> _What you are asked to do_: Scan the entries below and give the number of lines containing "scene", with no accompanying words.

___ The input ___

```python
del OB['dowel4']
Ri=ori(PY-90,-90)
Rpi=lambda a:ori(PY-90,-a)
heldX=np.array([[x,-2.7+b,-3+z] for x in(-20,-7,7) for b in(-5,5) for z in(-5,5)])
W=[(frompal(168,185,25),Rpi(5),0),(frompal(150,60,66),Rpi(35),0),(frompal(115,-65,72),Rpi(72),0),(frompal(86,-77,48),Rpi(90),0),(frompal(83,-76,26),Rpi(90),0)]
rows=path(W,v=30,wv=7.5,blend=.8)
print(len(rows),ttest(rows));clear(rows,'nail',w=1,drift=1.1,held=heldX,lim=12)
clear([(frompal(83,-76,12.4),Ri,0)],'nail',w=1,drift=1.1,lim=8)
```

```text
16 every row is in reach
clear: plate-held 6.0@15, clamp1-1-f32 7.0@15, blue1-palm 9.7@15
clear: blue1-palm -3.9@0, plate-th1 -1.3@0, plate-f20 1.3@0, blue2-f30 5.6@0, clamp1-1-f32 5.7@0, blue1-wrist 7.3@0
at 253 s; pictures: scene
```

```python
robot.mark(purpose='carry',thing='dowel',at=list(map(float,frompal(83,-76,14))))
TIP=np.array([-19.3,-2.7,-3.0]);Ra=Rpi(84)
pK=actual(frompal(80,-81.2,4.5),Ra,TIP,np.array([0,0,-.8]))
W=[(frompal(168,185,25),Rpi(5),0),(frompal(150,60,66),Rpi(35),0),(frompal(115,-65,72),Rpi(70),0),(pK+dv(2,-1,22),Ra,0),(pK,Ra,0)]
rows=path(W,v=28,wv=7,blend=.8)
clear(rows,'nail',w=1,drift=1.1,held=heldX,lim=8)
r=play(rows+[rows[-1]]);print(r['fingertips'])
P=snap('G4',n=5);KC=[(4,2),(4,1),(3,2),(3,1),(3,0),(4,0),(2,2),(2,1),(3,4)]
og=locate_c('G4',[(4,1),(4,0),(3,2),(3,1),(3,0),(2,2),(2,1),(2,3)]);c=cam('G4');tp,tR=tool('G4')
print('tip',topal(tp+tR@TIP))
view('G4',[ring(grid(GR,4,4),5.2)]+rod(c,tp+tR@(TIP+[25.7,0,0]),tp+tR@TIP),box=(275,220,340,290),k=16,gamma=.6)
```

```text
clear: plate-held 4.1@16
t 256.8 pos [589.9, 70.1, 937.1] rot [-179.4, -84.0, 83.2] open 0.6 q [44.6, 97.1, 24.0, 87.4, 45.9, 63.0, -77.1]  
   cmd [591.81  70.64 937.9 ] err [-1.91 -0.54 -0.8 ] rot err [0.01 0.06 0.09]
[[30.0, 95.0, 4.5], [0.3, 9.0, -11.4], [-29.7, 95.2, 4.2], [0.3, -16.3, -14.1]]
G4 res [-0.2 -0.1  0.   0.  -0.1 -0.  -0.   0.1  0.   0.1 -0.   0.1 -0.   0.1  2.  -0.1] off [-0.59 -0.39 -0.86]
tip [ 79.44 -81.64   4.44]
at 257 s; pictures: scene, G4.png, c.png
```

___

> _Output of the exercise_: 2